Moving Out

(The word was “Room”) My room is my home, it’s a part of my home but it’s where I feel most at home.

I’ve spent most of my life in the this room, most of my minutes. I’ve trusted this room to encase me safely wile I am unconscious. This hollowed out piece of cement has managed to stay the same while watching me grow, cry, scream, break down, sing, and be alive.

I’ve clothed it in different things throughout my phases, stickers, posters with different bands or uplifting messages, mirrors getting higher up as I grow.
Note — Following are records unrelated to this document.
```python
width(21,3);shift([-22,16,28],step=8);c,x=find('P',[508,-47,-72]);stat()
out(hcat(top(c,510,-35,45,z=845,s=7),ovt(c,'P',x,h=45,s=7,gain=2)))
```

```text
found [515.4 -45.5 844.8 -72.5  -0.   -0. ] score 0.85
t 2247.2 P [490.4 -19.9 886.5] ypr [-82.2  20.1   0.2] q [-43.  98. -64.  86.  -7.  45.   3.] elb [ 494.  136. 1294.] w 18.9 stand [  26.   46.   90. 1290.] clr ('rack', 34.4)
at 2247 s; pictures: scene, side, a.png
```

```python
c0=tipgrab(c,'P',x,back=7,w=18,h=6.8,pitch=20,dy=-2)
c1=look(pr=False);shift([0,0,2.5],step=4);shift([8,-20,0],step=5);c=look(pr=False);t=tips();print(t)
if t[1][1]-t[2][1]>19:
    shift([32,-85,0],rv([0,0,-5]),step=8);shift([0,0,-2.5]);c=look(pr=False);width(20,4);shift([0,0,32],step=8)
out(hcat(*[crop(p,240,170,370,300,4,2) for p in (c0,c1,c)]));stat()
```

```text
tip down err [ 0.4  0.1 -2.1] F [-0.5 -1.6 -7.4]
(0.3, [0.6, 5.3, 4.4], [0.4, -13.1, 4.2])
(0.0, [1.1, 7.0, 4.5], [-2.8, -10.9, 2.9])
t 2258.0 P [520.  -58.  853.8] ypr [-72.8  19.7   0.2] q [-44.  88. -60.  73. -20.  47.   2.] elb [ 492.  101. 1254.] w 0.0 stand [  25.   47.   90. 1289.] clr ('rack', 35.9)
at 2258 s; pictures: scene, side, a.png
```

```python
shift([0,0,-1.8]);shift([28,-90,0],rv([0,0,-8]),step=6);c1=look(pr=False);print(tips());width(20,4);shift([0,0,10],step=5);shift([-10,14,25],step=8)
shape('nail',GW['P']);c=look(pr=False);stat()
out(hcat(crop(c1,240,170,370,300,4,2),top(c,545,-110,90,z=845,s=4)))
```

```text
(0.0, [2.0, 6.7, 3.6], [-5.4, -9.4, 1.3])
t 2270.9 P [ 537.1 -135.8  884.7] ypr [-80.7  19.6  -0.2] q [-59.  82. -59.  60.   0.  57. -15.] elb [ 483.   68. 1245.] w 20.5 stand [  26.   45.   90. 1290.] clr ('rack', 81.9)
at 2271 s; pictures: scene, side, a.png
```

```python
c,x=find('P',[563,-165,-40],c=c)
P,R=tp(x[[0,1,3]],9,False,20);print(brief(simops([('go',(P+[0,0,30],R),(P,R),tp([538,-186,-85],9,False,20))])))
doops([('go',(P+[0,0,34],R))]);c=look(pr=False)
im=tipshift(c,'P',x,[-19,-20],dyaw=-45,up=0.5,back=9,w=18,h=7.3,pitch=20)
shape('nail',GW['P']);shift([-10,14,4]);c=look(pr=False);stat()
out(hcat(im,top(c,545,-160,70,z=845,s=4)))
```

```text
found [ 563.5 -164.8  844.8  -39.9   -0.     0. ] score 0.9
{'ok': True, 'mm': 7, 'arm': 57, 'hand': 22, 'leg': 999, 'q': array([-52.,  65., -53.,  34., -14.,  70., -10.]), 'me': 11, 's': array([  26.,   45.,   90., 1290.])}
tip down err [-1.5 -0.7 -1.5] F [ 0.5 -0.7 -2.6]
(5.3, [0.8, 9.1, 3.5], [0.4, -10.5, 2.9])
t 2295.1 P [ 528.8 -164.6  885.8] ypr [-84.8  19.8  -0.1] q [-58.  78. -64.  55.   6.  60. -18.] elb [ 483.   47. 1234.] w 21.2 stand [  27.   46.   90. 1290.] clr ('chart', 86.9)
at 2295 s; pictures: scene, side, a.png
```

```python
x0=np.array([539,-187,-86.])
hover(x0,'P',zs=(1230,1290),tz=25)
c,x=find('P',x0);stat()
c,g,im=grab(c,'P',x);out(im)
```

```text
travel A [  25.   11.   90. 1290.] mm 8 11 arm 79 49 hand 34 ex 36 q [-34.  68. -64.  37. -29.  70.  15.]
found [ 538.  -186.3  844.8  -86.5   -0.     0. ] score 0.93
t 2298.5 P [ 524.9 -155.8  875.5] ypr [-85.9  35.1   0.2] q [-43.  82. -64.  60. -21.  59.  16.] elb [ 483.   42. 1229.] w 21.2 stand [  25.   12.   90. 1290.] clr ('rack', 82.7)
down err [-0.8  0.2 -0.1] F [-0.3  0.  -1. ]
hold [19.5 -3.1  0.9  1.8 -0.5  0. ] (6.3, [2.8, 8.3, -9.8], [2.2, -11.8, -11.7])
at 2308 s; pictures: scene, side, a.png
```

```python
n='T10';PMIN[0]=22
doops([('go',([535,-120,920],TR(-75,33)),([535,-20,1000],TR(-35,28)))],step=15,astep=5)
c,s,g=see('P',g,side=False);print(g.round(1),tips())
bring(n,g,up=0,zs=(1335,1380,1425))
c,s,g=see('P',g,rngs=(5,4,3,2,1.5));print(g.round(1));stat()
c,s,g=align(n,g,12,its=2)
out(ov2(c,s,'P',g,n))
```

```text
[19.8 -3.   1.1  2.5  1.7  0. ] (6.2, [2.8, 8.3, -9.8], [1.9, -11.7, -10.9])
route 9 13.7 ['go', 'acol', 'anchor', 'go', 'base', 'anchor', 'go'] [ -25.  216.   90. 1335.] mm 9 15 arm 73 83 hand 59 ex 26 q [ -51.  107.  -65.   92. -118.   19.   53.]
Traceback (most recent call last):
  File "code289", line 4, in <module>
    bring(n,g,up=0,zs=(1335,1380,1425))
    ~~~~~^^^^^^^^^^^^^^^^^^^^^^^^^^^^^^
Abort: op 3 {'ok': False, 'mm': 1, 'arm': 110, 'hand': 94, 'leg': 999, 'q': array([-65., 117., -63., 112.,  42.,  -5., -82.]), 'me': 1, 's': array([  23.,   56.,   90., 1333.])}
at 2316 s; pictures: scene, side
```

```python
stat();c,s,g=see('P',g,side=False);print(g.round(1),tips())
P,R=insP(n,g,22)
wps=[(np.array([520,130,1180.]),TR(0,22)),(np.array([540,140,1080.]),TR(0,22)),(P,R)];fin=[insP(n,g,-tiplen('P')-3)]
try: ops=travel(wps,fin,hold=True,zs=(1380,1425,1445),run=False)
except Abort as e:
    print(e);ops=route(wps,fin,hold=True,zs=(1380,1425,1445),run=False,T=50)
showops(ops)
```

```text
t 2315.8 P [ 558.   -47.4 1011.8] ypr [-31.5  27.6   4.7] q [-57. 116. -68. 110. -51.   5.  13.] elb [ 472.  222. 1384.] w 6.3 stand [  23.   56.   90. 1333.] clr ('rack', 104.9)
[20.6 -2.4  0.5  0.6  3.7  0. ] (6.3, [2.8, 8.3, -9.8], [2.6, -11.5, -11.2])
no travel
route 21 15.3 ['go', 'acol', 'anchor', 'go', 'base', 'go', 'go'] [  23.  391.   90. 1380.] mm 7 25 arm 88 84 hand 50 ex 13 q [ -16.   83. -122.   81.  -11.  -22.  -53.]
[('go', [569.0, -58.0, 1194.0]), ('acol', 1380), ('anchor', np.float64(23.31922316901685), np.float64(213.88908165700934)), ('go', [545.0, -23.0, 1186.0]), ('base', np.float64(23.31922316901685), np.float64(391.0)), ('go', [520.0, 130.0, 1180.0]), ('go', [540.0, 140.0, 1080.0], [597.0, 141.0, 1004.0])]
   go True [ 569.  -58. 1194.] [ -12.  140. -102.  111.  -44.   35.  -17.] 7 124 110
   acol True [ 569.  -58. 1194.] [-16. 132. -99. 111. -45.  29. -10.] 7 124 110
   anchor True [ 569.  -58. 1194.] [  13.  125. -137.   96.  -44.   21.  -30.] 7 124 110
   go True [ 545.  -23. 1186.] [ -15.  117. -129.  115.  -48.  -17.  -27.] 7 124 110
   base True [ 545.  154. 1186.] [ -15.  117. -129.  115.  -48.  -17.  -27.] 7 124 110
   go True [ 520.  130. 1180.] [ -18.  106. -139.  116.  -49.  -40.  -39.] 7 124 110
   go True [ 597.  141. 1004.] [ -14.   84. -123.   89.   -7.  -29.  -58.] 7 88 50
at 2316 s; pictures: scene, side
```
In my youth it was my Territory, my house, my safe space. Leaving it is like leaving a part of of me behind. We share memories that nobody else has seen, it was me in my room nobody else. Now I leave my youth behind in this square, and move on. Seeing my new room feels like an arranged marriage, getting thrown into something I don’t know expecting to make memories, and joy. Simply forgetting what memories could have been formed. I put up the same posters, and mirror like putting someone’s ashes on your shelf. I wake up for months not knowing where I am, my arm hits the wall and I don’t recognize the textures, my room has ridged stripes and smooth bumps, this wall has a matte straight feel. This is not my room, but it is, I live here. No a room is not an inhabitant, a room must be earned with memories good and bad, crying while hitting your hand on the wall, sliding of the wall on to the floor, stained carpets, cracked ceilings, sighing with relief at the sight of your room after a long day. This room has not earned its way into being mine, like marriage you have to know someone before you say with confidence and pride, “this one is mine” because though this room may keep me safe now, and see me as I am. It does not know me, and it will never know who I was.